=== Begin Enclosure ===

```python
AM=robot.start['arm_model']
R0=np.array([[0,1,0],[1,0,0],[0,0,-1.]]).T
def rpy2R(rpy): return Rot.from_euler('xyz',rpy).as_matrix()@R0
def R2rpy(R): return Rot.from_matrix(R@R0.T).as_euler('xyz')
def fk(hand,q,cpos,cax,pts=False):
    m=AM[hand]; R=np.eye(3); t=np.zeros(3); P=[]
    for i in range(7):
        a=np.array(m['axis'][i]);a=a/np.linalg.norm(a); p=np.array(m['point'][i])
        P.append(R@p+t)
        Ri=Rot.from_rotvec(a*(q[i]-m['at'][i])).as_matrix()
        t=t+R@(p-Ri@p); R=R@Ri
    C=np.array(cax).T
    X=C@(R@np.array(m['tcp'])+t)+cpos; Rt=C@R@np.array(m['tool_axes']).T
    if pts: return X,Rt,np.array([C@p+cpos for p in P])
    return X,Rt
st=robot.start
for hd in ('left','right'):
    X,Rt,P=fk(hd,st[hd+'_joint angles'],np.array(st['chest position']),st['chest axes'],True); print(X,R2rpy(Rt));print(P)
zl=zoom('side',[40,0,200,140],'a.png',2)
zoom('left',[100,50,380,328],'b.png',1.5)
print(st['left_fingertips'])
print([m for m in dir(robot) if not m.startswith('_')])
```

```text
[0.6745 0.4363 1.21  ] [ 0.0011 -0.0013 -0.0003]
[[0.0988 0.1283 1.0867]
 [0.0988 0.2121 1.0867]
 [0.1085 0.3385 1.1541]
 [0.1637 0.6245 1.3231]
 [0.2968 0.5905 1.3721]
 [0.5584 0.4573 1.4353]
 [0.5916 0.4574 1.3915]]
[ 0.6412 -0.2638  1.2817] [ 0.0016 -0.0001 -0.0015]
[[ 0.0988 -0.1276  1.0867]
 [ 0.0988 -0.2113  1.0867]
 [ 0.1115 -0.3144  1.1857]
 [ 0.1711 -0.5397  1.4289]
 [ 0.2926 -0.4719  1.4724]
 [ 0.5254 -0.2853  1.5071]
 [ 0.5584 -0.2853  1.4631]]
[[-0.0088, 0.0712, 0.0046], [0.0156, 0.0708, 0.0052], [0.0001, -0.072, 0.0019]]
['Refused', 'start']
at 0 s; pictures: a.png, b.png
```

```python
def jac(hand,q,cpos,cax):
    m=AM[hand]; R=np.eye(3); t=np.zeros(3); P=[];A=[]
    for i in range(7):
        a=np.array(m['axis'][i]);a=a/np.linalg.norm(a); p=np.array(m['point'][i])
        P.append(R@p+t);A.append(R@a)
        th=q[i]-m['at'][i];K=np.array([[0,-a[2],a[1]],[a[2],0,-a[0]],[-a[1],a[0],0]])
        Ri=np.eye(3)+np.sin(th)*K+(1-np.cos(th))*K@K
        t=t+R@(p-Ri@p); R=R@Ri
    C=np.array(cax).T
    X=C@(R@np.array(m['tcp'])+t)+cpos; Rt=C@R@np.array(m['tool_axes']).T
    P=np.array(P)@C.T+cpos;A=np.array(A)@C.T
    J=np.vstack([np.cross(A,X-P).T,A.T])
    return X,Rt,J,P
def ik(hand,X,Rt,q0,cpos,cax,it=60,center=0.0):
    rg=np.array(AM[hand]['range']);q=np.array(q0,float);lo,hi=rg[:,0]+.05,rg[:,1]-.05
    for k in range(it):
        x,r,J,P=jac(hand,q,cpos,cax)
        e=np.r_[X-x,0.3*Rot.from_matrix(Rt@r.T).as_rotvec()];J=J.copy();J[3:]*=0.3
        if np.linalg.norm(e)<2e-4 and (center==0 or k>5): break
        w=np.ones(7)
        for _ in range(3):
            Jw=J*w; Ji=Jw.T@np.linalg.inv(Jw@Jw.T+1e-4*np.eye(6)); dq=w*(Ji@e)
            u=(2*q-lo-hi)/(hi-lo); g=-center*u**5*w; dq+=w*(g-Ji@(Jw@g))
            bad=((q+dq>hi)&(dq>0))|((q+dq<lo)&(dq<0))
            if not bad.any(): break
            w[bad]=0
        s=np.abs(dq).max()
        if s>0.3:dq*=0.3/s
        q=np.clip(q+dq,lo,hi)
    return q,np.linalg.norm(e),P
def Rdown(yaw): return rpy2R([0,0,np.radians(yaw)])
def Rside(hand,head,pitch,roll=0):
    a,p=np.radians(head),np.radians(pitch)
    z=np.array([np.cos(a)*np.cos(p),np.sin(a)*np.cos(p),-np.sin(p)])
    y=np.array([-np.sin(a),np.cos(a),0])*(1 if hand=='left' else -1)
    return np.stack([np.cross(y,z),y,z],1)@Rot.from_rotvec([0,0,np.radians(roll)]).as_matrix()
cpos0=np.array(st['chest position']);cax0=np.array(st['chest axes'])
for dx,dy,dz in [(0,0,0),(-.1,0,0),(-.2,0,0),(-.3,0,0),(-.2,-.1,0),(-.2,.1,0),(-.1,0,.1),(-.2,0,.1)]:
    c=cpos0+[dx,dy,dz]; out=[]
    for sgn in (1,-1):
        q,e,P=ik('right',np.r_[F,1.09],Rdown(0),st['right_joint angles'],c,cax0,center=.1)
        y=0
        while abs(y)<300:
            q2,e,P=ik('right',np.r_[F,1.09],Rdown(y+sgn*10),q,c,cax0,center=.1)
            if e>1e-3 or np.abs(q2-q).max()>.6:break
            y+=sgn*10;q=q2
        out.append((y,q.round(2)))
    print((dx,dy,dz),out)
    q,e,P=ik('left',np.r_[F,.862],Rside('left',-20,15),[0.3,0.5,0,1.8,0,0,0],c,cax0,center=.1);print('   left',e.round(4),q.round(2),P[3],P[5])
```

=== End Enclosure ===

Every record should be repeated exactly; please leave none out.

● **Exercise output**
```python
AM=robot.start['arm_model']
R0=np.array([[0,1,0],[1,0,0],[0,0,-1.]]).T
def rpy2R(rpy): return Rot.from_euler('xyz',rpy).as_matrix()@R0
def R2rpy(R): return Rot.from_matrix(R@R0.T).as_euler('xyz')
def fk(hand,q,cpos,cax,pts=False):
    m=AM[hand]; R=np.eye(3); t=np.zeros(3); P=[]
    for i in range(7):
        a=np.array(m['axis'][i]);a=a/np.linalg.norm(a); p=np.array(m['point'][i])
        P.append(R@p+t)
        Ri=Rot.from_rotvec(a*(q[i]-m['at'][i])).as_matrix()
        t=t+R@(p-Ri@p); R=R@Ri
    C=np.array(cax).T
    X=C@(R@np.array(m['tcp'])+t)+cpos; Rt=C@R@np.array(m['tool_axes']).T
    if pts: return X,Rt,np.array([C@p+cpos for p in P])
    return X,Rt
st=robot.start
for hd in ('left','right'):
    X,Rt,P=fk(hd,st[hd+'_joint angles'],np.array(st['chest position']),st['chest axes'],True); print(X,R2rpy(Rt));print(P)
zl=zoom('side',[40,0,200,140],'a.png',2)
zoom('left',[100,50,380,328],'b.png',1.5)
print(st['left_fingertips'])
print([m for m in dir(robot) if not m.startswith('_')])
```

```text
[0.6745 0.4363 1.21  ] [ 0.0011 -0.0013 -0.0003]
[[0.0988 0.1283 1.0867]
 [0.0988 0.2121 1.0867]
 [0.1085 0.3385 1.1541]
 [0.1637 0.6245 1.3231]
 [0.2968 0.5905 1.3721]
 [0.5584 0.4573 1.4353]
 [0.5916 0.4574 1.3915]]
[ 0.6412 -0.2638  1.2817] [ 0.0016 -0.0001 -0.0015]
[[ 0.0988 -0.1276  1.0867]
 [ 0.0988 -0.2113  1.0867]
 [ 0.1115 -0.3144  1.1857]
 [ 0.1711 -0.5397  1.4289]
 [ 0.2926 -0.4719  1.4724]
 [ 0.5254 -0.2853  1.5071]
 [ 0.5584 -0.2853  1.4631]]
[[-0.0088, 0.0712, 0.0046], [0.0156, 0.0708, 0.0052], [0.0001, -0.072, 0.0019]]
['Refused', 'start']
at 0 s; pictures: a.png, b.png
```

```python
def jac(hand,q,cpos,cax):
    m=AM[hand]; R=np.eye(3); t=np.zeros(3); P=[];A=[]
    for i in range(7):
        a=np.array(m['axis'][i]);a=a/np.linalg.norm(a); p=np.array(m['point'][i])
        P.append(R@p+t);A.append(R@a)
        th=q[i]-m['at'][i];K=np.array([[0,-a[2],a[1]],[a[2],0,-a[0]],[-a[1],a[0],0]])
        Ri=np.eye(3)+np.sin(th)*K+(1-np.cos(th))*K@K
        t=t+R@(p-Ri@p); R=R@Ri
    C=np.array(cax).T
    X=C@(R@np.array(m['tcp'])+t)+cpos; Rt=C@R@np.array(m['tool_axes']).T
    P=np.array(P)@C.T+cpos;A=np.array(A)@C.T
    J=np.vstack([np.cross(A,X-P).T,A.T])
    return X,Rt,J,P
def ik(hand,X,Rt,q0,cpos,cax,it=60,center=0.0):
    rg=np.array(AM[hand]['range']);q=np.array(q0,float);lo,hi=rg[:,0]+.05,rg[:,1]-.05
    for k in range(it):
        x,r,J,P=jac(hand,q,cpos,cax)
        e=np.r_[X-x,0.3*Rot.from_matrix(Rt@r.T).as_rotvec()];J=J.copy();J[3:]*=0.3
        if np.linalg.norm(e)<2e-4 and (center==0 or k>5): break
        w=np.ones(7)
        for _ in range(3):
            Jw=J*w; Ji=Jw.T@np.linalg.inv(Jw@Jw.T+1e-4*np.eye(6)); dq=w*(Ji@e)
            u=(2*q-lo-hi)/(hi-lo); g=-center*u**5*w; dq+=w*(g-Ji@(Jw@g))
            bad=((q+dq>hi)&(dq>0))|((q+dq<lo)&(dq<0))
            if not bad.any(): break
            w[bad]=0
        s=np.abs(dq).max()
        if s>0.3:dq*=0.3/s
        q=np.clip(q+dq,lo,hi)
    return q,np.linalg.norm(e),P
def Rdown(yaw): return rpy2R([0,0,np.radians(yaw)])
def Rside(hand,head,pitch,roll=0):
    a,p=np.radians(head),np.radians(pitch)
    z=np.array([np.cos(a)*np.cos(p),np.sin(a)*np.cos(p),-np.sin(p)])
    y=np.array([-np.sin(a),np.cos(a),0])*(1 if hand=='left' else -1)
    return np.stack([np.cross(y,z),y,z],1)@Rot.from_rotvec([0,0,np.radians(roll)]).as_matrix()
cpos0=np.array(st['chest position']);cax0=np.array(st['chest axes'])
for dx,dy,dz in [(0,0,0),(-.1,0,0),(-.2,0,0),(-.3,0,0),(-.2,-.1,0),(-.2,.1,0),(-.1,0,.1),(-.2,0,.1)]:
    c=cpos0+[dx,dy,dz]; out=[]
    for sgn in (1,-1):
        q,e,P=ik('right',np.r_[F,1.09],Rdown(0),st['right_joint angles'],c,cax0,center=.1)
        y=0
        while abs(y)<300:
            q2,e,P=ik('right',np.r_[F,1.09],Rdown(y+sgn*10),q,c,cax0,center=.1)
            if e>1e-3 or np.abs(q2-q).max()>.6:break
            y+=sgn*10;q=q2
        out.append((y,q.round(2)))
    print((dx,dy,dz),out)
    q,e,P=ik('left',np.r_[F,.862],Rside('left',-20,15),[0.3,0.5,0,1.8,0,0,0],c,cax0,center=.1);print('   left',e.round(4),q.round(2),P[3],P[5])
```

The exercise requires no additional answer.